Il se voit discutant avec le sultan du Maroc en tant que chargé d'affaires pour le gouvernement français. En signe d'amitié, l'empereur du Maroc lui offrit un sabre magnifiquement décoré, cet objet se trouve encore au château. Il reçut cette arme en remerciement des bons offices concernant l'aide métropolitaine pour la pacification du Rif, afin de remettre à la raison les Rezzous qui pillaient les confins de la frontière algérienne.

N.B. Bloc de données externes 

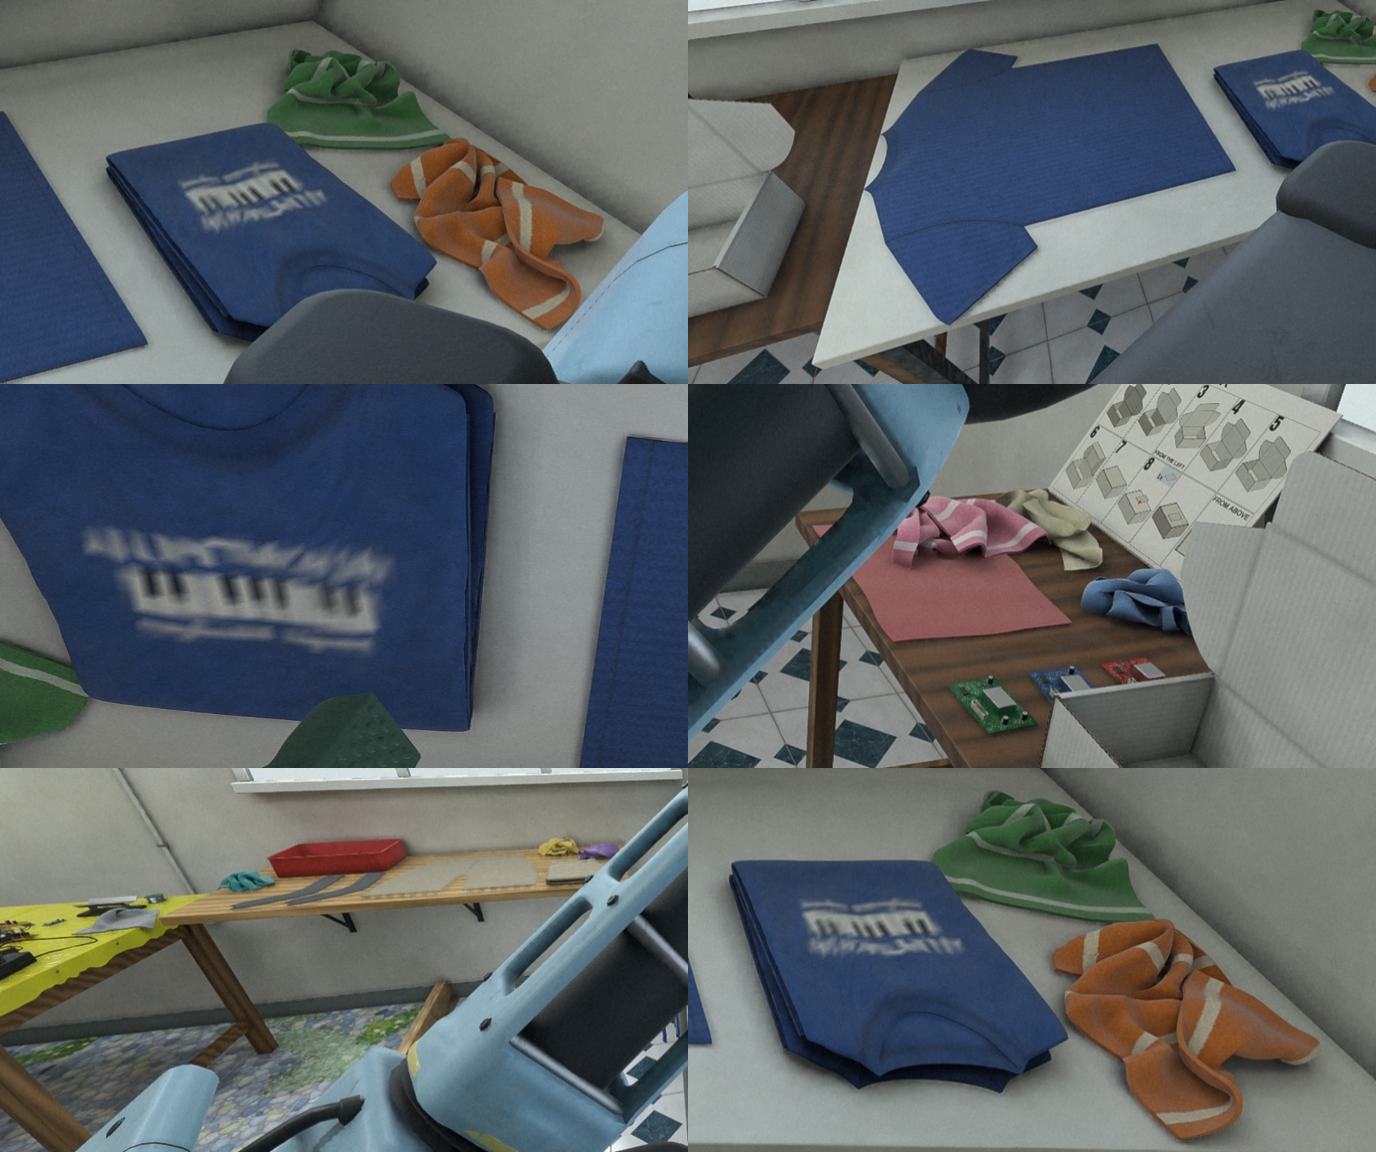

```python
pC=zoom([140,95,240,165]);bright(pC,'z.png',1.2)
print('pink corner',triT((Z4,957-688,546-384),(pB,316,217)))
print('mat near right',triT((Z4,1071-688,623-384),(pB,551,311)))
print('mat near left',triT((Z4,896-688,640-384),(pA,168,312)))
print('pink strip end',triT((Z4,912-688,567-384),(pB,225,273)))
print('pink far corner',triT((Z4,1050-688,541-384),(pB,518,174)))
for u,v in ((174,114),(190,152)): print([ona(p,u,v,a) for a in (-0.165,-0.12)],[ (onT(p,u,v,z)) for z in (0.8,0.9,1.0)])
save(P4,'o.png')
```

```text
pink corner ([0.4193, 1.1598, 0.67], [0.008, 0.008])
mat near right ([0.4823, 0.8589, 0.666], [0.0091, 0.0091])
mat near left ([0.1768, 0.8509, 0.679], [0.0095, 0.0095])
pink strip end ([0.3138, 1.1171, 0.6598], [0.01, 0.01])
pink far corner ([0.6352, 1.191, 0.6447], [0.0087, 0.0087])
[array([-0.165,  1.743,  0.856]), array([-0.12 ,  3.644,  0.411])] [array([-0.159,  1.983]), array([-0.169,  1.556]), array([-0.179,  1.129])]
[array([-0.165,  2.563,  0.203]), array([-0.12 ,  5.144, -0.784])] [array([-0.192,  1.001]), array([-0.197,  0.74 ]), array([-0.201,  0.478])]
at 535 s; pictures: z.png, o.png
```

Il s'entend délibérer, en compagnie d'un ingénieur zurichois nommé Ilg, sur les détails de la construction du chemin de fer Djibouti-Addis Abéba, reliant la Somalie française à la capitale du Roi des Rois. Il se souvient de sa première visite au Gueby, résidence de Ménélik II, vainqueur des Italiens, envahisseurs d'Adoua. Il se voit, devisant d'homme à homme avec le Négus, et sentant tout à coup contre sa nuque la langue râpeuse et l'haleine fétide d'un vieux lion apprivoisé rôdant en liberté dans le parc. Il se souvient aussi du sourire amusé du souverain qui, soit dit en passant, portait le titre de «Lion de Juda», descendant lointain de la reine de Saba, à la suite de ses galipettes avec le roi Salomon, quelques millénaires auparavant.

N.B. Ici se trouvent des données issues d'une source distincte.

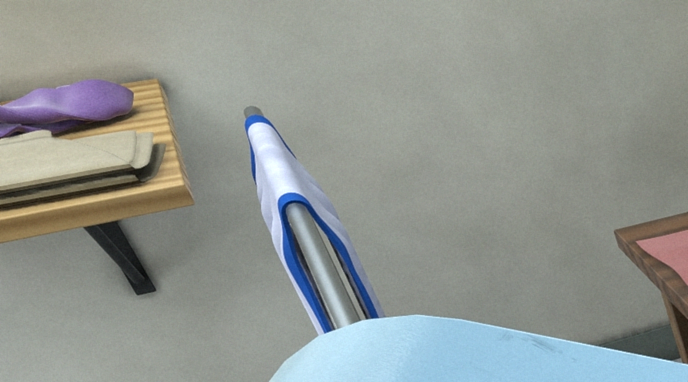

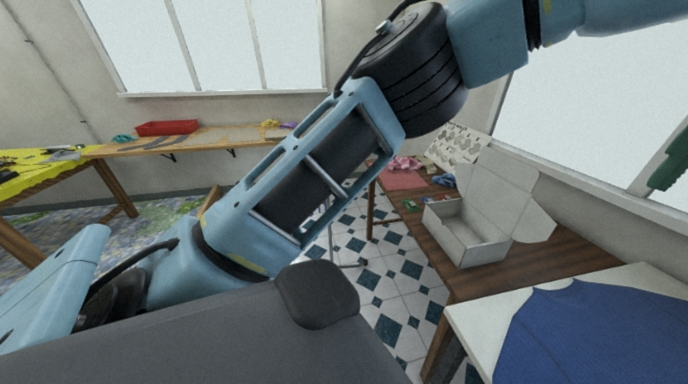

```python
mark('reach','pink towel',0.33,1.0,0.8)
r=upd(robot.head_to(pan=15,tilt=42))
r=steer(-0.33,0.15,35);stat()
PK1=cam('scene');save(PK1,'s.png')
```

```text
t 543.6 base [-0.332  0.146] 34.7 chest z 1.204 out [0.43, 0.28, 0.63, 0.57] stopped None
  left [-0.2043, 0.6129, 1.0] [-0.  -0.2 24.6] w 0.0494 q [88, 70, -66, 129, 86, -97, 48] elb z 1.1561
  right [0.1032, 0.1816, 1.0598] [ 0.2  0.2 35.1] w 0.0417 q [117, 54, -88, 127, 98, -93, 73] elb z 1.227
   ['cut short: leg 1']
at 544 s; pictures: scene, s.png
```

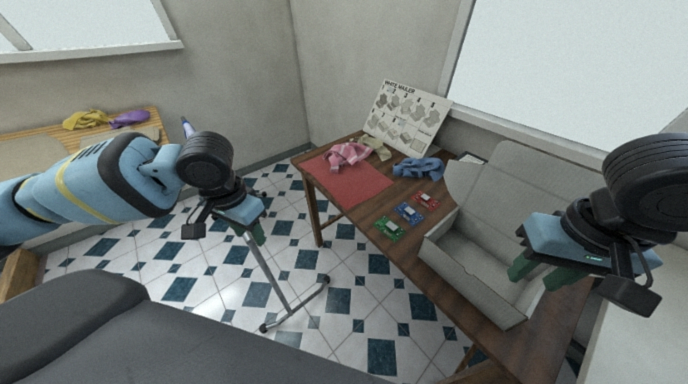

Mais voilà qu'un souvenir moins drôle vient tempérer les visions presque euphoriques de son passé : l'engagement de sa fortune dans la construction du métro de Turin. Construction avortée et ..... son avoir en fumée ! Il en fut réduit à solliciter un emploi chez Molitor.
Mais, d'autant que je m'en souvienne, il y avait chez lui une politesse, une gentillesse exempte de paternalisme, et une certaine retenue envers ceux qui l'approchaient. Derrière sa distinction et sa bonhomie, il savait cacher ses peines et son désarroi financier.

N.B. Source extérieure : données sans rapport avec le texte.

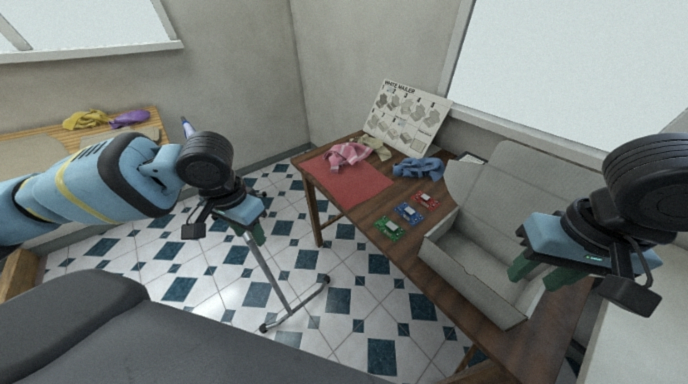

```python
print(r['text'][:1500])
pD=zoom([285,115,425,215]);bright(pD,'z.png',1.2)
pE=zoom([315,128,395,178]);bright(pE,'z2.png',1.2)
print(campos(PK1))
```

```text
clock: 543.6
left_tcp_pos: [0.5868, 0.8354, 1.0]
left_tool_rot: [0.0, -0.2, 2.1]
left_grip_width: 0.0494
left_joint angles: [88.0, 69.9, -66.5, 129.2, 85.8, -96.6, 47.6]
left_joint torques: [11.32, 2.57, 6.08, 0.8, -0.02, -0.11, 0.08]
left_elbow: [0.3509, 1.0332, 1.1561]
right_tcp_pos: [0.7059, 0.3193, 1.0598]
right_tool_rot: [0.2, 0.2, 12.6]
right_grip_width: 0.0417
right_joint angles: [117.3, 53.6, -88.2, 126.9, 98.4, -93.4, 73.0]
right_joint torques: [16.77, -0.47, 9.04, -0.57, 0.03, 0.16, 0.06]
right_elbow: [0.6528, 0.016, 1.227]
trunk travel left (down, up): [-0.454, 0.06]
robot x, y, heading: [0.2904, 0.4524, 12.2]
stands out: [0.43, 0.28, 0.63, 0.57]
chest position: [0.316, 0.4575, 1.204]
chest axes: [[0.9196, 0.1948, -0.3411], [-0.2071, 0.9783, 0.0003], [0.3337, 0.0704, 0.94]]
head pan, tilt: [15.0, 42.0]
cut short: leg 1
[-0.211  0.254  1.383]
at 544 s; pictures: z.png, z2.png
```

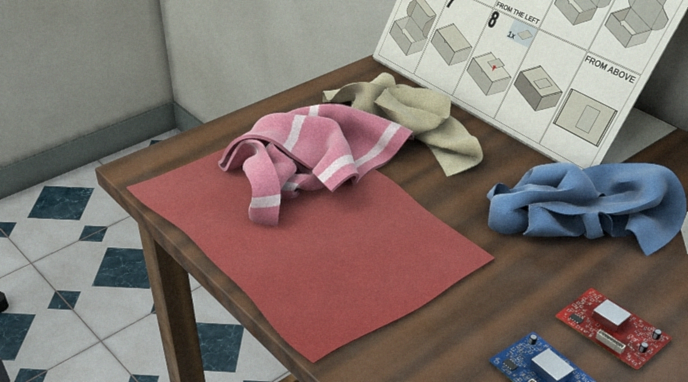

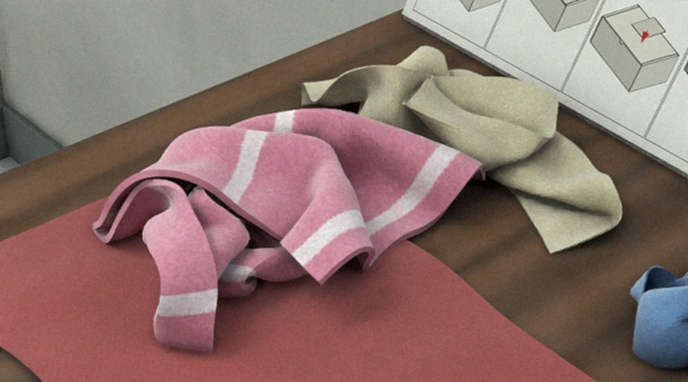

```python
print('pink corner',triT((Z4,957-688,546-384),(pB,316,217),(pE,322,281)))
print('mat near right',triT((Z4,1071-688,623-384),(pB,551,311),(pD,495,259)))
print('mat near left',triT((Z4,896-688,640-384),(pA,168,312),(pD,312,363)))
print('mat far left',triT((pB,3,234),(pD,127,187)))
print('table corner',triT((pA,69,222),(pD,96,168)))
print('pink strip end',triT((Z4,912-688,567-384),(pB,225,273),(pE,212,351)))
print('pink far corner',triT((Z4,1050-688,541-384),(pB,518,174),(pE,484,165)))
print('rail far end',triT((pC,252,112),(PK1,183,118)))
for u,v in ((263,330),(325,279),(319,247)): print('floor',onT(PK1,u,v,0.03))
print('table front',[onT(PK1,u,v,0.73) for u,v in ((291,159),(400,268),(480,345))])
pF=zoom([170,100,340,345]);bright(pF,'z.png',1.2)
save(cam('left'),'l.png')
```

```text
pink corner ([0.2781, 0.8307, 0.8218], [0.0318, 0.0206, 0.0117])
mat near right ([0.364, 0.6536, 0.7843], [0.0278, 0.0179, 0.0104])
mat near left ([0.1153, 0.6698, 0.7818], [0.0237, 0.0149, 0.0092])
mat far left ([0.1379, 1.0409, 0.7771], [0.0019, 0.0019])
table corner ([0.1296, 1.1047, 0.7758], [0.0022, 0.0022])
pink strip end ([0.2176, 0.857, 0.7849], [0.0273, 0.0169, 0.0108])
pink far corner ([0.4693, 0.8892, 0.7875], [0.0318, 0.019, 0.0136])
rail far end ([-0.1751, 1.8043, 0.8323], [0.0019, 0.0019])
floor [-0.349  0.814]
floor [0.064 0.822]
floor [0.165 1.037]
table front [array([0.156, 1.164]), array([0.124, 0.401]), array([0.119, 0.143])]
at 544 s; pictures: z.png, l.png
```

Parlons un peu de sa famille. Je me souviens de deux choses : du grand peigne espagnol retenant le volumineux chignon de Madame Gaiffe et de l'énorme chien nommé Prince. Madame Gaiffe était une aquarelliste de talent et de renom. Quelques-unes de ses oeuvres sont au Château, mais la plus grande partie est à Châlons-sur-Saône (musée). Elle et son mari recevaient de temps à autre la visite de personnalités de leur milieu parisien, et même, un jour, le Président de la République française.
D'Adolphe Gaiffe, le père, nous avons la biographie complète
Adolphe Gaiffe était chasseur et pêcheur. Il louait des parcours de rivières pour la pêche : la Petite Glâne, le Flon, sur la commune d'Oron-le-Châtel, et la Broye entre la «Battue» des Bures et le Moulin de Coppet, bief compris. Le dimanche matin, on se rendait au culte en calèche à deux chevaux. Pour le baptême de sa fille, Adolphe fit don des orgues à l'église d'Oron, lesquelles ont avantageusement remplacé le chantre ou les joueurs de hautbois et de cornet de Palézieux. C'est lui qui acquit la bibliothèque du comte Potocki. Adolphe Gaiffe était l'ami de Baudelaire, de Théophile Gautier, de Dumas fils, etc... Les années ont passé, la fortune a fondu, mais le château était encore là pour accueillir les gens de Paris avec leur cuisinier. Les femmes de chambre étaient recrutées sur place.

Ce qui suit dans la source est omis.